ForestFireRule[pGrowth_ /; 0 <= pGrowth <= 1, pBurn_ /; 0 <= pBurn <= 1] := Function[Switch[#[[2, 2]], 0, If[Random[] <= pGrowth, 1, 0], 1, Which[Count[#, 2, {2}] > 0, 2, Random[] <= pBurn, 2, True, 1], 2, 0]]

data = CellularAutomaton[{ForestFireRule[0.02, 0.001], {}, {1, 1}}, Table[If[Random[Integer, 5] == 0, 1, 0], {100}, {100}], 100];

notes: (1) the above CA is two-dimensional and needs to be altered to a one-dimensional CA in order to do speed comparisons with the programs above. i didn't do this becuase i'm still confused as to the meanings of the various arguments in CellularAutomaton. perhaps, Dent, you might want to do this. (2) the term Table[If[Random[Integer, 5] == 0, 1, 0] which represents the initial state of the forest preserve should be changed to be the same as the forestPreserve term used in the smokeyTheBear and MySmokey programs. (3) the program using CellularAutomaton does not use pattern matching which was the original question i had about using CellularAutomaton though your response indicates it only applies to CA rules based on neighbors (4) all of these programs are unrealistic because they use wrap-around boundary conditions and this corresponds to a burning tree at one side of the grid igniting a tree at the other side of the grid. if this was realistic, it might provide comfort for a person living in a house along the border of a state that is adjacent to a state in which a forest fire is raging but it would be uncomfortable for a person living in a house along the border of the state in which the forest fire is raging - i hope that's clear. if not, think of it this way: i live in chicago. if my dog, Ada - named after the world's first programmer - gets loose and runs all the way to new jersey i don't ask my nephew in california - he's a professional computer programmer - to keep an eye out for Ada to appear in california (actually, if Ada were bright, she'd have run away to california, rather than new jersey, in the first place). i don't understand the use of wrap-around boundary conditions in CA's that model most realistic physical systems (it would have been nice if Cecil the lion, when he was lured off his preserve turned up on the other side of the preserve, out of the gun range of the evil dentist who killed him but alas that's not the way it works).

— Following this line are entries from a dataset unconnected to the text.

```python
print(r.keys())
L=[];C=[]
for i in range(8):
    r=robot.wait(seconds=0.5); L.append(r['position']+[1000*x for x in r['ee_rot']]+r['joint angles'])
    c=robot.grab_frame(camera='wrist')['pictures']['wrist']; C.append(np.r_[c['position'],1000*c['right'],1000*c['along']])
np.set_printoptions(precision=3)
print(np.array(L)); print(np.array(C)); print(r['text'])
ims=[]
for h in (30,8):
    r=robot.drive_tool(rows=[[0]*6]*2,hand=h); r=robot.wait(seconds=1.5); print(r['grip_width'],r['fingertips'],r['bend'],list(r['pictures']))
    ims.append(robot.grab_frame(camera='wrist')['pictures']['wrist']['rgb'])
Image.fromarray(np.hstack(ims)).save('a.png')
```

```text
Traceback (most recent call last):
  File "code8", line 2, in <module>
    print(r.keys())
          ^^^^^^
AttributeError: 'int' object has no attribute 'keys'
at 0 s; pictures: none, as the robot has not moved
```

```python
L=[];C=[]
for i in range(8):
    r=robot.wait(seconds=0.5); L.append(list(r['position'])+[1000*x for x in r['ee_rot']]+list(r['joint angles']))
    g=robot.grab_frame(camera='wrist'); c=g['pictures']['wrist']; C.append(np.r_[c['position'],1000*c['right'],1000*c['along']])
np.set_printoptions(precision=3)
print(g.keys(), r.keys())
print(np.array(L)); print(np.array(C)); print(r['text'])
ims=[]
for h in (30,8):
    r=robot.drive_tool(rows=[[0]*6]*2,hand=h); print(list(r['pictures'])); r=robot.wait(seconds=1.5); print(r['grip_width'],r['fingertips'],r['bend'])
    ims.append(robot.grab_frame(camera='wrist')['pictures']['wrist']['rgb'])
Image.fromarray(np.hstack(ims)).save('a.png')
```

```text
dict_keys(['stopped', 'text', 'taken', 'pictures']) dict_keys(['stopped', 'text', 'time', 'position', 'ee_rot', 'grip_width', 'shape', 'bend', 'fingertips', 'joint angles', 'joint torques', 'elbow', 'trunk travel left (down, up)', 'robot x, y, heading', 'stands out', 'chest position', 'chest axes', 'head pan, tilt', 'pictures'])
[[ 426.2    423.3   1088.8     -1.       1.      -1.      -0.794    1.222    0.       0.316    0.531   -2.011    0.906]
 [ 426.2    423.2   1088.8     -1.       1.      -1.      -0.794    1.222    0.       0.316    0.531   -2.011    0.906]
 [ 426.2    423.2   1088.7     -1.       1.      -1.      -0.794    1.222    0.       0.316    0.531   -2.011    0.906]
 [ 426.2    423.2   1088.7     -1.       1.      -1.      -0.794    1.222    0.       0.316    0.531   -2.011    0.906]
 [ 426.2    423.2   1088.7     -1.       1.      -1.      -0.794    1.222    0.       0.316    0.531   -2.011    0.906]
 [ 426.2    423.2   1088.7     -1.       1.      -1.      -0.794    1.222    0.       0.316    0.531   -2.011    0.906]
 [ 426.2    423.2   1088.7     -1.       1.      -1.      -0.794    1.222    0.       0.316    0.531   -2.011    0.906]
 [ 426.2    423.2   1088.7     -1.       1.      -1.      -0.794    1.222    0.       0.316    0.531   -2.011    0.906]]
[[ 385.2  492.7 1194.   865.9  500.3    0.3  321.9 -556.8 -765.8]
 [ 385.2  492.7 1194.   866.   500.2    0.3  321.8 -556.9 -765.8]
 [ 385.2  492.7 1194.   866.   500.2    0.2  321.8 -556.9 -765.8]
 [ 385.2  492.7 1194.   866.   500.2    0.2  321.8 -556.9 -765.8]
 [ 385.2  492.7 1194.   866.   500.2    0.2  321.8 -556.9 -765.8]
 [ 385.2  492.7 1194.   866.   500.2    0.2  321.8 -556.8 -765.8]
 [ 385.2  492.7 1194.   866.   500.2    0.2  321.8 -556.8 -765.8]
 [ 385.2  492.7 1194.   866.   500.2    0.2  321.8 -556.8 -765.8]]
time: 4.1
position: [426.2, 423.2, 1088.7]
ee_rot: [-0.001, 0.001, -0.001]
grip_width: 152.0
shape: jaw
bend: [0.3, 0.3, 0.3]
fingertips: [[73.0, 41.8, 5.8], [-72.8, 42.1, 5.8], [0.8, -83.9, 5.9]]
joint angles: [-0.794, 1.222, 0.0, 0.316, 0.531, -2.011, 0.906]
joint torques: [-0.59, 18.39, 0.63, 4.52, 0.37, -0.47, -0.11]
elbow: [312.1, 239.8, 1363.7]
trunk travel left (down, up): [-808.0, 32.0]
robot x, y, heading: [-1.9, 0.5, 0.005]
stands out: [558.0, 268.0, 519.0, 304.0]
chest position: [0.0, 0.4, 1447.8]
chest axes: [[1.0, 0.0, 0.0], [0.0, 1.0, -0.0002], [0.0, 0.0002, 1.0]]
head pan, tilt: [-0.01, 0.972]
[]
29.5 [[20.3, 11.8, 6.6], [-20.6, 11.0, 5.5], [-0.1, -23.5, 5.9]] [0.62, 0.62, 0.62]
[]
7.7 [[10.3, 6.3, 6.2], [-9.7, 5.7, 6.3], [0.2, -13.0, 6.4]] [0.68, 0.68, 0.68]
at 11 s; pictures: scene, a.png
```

Finally, let me say that CA's can produce nice abstract pictures but Sw has stated in NKS that they are not useful for modeling either neural nets or the universe. and i would add that they are not very useful for ABM's because in today's world, spatial distance is often not important foe modeling social or economic interactions - social networks are, and the use of social media and cellphones replace the importancee of physical distance (although many social scientists continue to use CA's and grids in their models) . in fact, IMO, the CA is not a fundamental representation of reaity at all; the graph is.